Mein Führer fragt' ihn, wer er sei: »Vom alten
    Etruskerland«, entgegnet' er, »nur eben
    Schneit' ich herab in diese schlimme Spalten.
Nicht menschlich führt' ich, nein, als Vieh mein Leben,
    Maulesel ich, Hans Fucci! Herberg dort
    Hat, wert des Viehs, Pistojas Stall mir geben.«
Und ich zum Meister: »Laß ihn so nicht fort!
    Frag ihn, um welche Schuld er hergekommen,
    Der kund als Bluthund mir, an diesen Ort.«
Zu mir wandt Aug und Sinn, der das vernommen,
    Der Sünder, hehlte nicht mehr seine Schande
    Und sprach, von bittrer Scham die Wang entglommen:
»Daß du mich finden mußtest hier im Stande
    Des Elends, drin ich stecke, wurmt mich mehr,
    Denn als ich kam ums Leben dortzulande!

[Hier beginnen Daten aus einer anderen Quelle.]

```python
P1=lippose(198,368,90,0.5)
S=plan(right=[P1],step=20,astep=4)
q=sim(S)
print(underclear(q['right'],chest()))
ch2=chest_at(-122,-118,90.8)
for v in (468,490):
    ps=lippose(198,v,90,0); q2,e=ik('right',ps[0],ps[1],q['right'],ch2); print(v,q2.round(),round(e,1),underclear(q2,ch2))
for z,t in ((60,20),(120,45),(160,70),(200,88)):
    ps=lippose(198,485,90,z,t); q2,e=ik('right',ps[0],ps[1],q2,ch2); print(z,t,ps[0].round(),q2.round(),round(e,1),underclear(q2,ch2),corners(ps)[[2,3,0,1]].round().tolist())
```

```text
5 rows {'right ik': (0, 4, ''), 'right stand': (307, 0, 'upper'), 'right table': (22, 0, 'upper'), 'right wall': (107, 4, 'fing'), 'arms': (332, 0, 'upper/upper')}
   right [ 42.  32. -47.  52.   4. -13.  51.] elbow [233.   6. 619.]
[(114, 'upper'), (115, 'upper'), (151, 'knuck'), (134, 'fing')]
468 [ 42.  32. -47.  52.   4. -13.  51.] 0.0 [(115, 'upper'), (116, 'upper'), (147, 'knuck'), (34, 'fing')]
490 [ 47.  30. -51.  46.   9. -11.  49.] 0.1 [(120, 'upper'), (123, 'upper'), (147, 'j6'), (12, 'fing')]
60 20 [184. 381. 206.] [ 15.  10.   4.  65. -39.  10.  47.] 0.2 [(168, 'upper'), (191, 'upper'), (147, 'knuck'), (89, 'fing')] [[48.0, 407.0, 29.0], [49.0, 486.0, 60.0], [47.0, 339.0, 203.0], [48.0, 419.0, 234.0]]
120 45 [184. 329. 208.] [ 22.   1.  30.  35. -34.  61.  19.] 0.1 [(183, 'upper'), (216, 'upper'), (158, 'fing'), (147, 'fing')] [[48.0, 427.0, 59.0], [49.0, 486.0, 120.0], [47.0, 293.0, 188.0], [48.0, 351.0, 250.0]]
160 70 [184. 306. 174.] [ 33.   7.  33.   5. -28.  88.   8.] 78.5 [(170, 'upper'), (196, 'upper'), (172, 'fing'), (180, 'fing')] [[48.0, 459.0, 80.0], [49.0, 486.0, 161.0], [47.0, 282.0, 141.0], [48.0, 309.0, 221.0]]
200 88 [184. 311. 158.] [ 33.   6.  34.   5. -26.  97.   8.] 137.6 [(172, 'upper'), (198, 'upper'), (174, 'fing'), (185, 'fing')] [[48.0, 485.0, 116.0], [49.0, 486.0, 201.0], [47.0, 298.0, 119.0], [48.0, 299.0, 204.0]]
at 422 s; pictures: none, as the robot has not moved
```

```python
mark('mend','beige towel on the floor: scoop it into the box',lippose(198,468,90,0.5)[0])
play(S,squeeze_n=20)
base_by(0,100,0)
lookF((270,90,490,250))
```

Nicht weigern kann ich dir, was dein Begehr.
    So tief mußt' ich hinab, weil ich beraubte
    Das Heiligtum, an Prunkgeräten schwer;
Und fälschlich wards gebüßt an fremdem Haupte.
    Doch daß dich nimmer, was du sahst, soll freuen,
    Wenn Heimkehr dir das nächtige Reich erlaubte,
Tu auf dein Ohr und hör die Kunde dräuen!
    Erst treibt Pistoja seine Schwarzen aus;
    Dann in Florenz kehrt alles sich zum Neuen: 112
Mars schickt vom Magratale Nebelgraus,
    Aus dem sich finstre Wetterwolken ballen,
    Und wütend wird in wildem Sturmgebraus
Auf Camp Piceno Schlachtenlärm erschallen:
    Jach spaltet das Gewölk sein Wetterschlag,
    Der schwer aufs Haupt dann fällt den Weißen allen!